On 14 May, Kerry Harvey of Stuff.co.nz reported that Gallagher would be leaving Home and Away. Josh's last scenes were broadcast on 5 July 2016. His exit storyline saw him and his brother Andy flee Summer Bay to avoid going to prison. After confessing to killing Charlotte, Josh was charged with her manslaughter. Evie was "devastated" when she learned Josh had killed Charlotte. Ahead of his sentencing, the couple shared "an emotional farewell" at the police station, where they remembered their first kiss.
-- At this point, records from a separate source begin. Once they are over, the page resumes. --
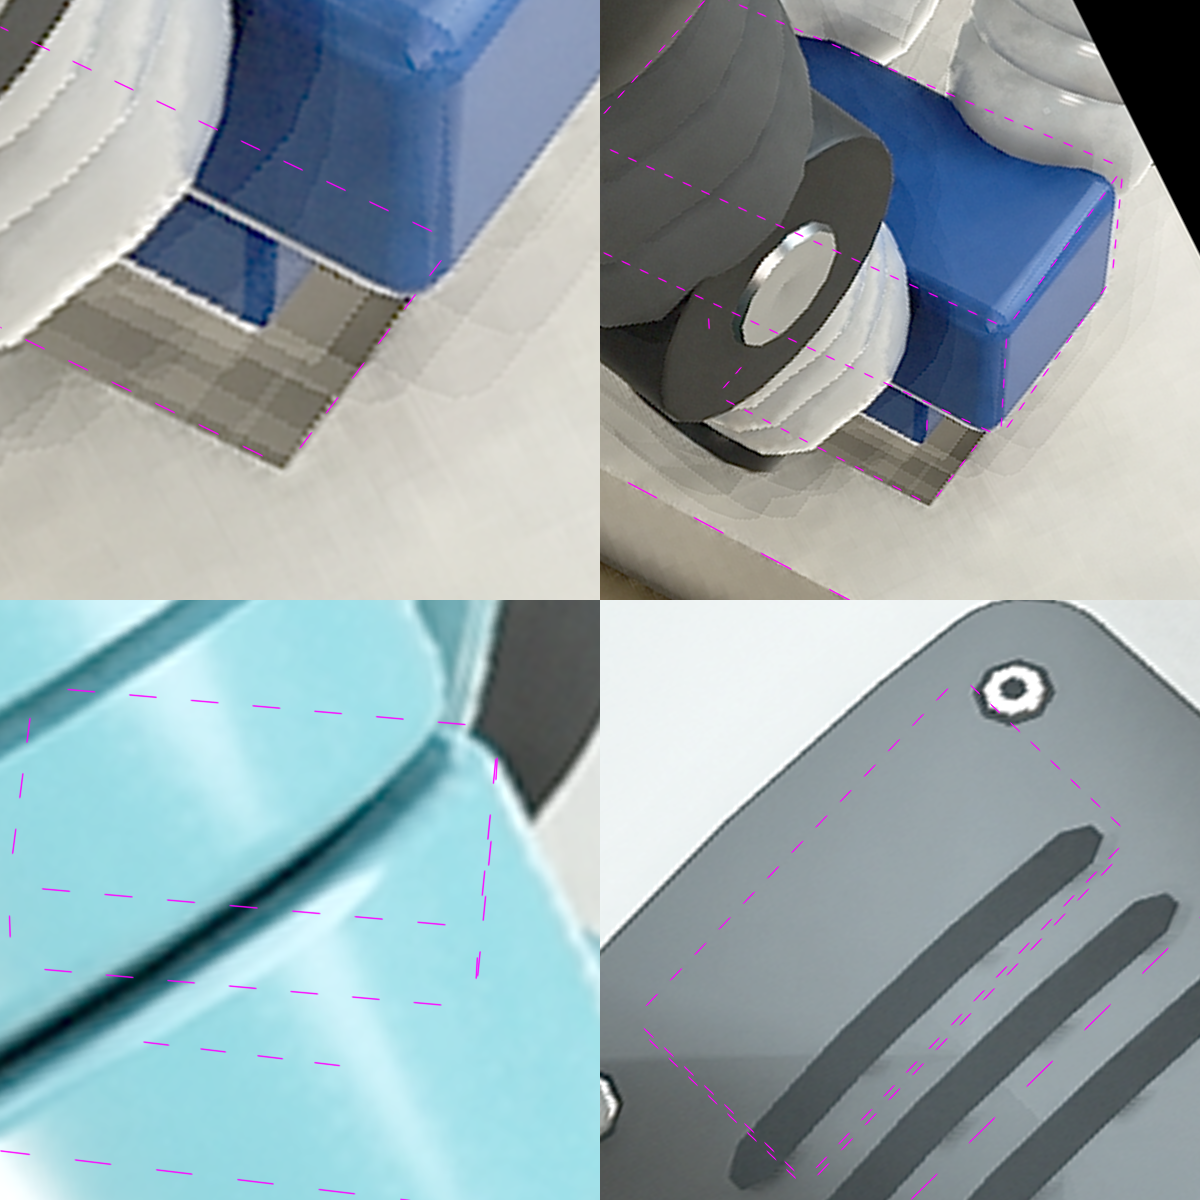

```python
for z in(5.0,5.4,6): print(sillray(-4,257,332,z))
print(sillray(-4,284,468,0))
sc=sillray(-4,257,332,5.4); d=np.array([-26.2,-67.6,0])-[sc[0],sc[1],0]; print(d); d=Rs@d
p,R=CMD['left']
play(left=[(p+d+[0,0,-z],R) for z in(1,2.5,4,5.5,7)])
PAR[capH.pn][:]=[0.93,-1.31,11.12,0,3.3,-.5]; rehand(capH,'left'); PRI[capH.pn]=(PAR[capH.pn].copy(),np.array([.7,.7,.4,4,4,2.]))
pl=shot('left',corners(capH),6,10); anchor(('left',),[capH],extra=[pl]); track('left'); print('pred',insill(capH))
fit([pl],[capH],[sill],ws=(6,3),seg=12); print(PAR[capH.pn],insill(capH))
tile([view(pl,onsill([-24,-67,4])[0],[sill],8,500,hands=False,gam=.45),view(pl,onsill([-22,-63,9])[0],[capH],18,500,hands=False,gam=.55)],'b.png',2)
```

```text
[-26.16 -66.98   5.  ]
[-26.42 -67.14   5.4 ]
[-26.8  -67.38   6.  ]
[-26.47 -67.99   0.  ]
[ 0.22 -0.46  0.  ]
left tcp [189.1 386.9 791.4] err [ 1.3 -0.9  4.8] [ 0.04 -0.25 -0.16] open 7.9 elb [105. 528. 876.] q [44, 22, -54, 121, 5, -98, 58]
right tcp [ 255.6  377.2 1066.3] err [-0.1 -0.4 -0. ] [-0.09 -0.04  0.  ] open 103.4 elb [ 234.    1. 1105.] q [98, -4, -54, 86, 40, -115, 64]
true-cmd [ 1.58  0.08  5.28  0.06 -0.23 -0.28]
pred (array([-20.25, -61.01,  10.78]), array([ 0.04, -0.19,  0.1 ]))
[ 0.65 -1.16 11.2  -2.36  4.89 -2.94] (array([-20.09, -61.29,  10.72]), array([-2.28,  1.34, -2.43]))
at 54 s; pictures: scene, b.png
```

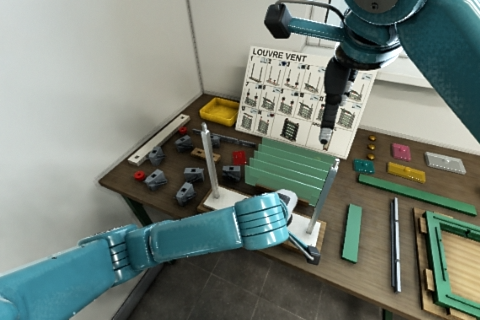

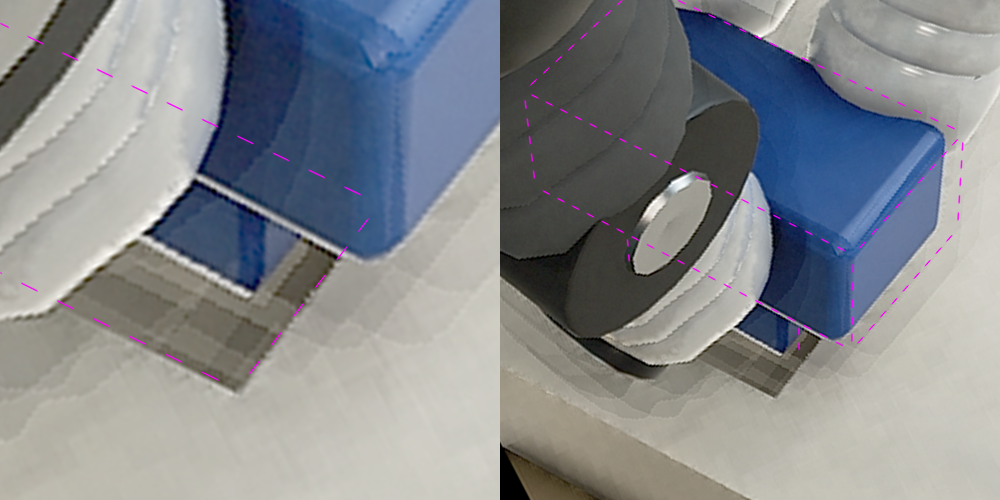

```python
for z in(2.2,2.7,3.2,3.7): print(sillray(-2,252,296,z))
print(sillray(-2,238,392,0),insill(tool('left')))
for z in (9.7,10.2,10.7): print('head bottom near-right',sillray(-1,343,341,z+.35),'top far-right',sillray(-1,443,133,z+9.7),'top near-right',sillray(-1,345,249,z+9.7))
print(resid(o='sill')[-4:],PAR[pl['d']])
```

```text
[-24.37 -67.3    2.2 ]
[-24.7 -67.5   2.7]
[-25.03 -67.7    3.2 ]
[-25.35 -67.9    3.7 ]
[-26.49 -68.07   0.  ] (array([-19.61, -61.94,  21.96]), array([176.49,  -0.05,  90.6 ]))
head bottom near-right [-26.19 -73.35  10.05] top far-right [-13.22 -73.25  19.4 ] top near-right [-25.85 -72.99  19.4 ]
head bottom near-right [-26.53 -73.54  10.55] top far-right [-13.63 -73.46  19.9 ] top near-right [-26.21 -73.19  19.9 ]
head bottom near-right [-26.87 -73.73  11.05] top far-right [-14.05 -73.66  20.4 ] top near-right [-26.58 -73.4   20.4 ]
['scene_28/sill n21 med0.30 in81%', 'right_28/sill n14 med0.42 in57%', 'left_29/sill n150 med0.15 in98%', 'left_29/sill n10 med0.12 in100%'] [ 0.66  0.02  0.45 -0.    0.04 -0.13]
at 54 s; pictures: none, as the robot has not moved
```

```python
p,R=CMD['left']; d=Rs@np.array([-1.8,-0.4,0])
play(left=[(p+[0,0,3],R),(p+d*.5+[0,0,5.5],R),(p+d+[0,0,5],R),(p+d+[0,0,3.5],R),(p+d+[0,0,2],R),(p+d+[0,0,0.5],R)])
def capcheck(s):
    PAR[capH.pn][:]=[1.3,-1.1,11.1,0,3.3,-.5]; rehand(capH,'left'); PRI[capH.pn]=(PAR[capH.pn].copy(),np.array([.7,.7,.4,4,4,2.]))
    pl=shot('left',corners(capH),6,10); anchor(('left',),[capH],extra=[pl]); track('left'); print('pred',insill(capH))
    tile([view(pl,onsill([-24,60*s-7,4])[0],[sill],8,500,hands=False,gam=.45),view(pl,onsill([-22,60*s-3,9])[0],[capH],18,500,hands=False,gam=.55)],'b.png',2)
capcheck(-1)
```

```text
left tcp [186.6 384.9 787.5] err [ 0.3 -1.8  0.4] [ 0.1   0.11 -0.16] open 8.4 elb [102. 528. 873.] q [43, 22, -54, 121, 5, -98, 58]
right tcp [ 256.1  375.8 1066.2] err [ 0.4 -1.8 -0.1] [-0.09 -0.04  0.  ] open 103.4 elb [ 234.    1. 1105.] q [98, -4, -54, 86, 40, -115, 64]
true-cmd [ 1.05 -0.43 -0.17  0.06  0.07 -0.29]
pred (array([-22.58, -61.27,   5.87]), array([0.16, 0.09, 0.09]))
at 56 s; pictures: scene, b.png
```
Josh then told Evie that going to prison meant his life was over. At the court, Josh was sentenced to a minimum of twenty years. As he was led away from the court, Josh pushed the guard to the ground and he ran to a getaway car driven by Andy. Following his escape, Josh sent Evie a goodbye text message, telling her she would never hear from him again. Josh and Andy are later captured and taken to prison (off-screen), where it is revealed that Josh has a new girlfriend. This upsets Evie, who soon develops a relationship with Matt Page.

==Reception==
Following the Barrett's introduction, a TV Week columnist quipped "watch out, Braxtons – the Barrett boys are after your crown as Summer Bay's resident bad lads!" Lucy Thomas of SheRa magazine dubbed Josh "the current misunderstood bad boy character". A TV Week writer dubbed Josh and Maddy "Summer Bay's cute couple" and commented "they're young, they're gorgeous and they're in love." A Daily Record reporter observed, "The attraction between Josh and Evelyn has been obvious for a while". Mark James Lowe from All About Soap said their kiss was "ill-advised", but that it "will come as a shock to nobody, as they've been fighting their attraction to each other for weeks."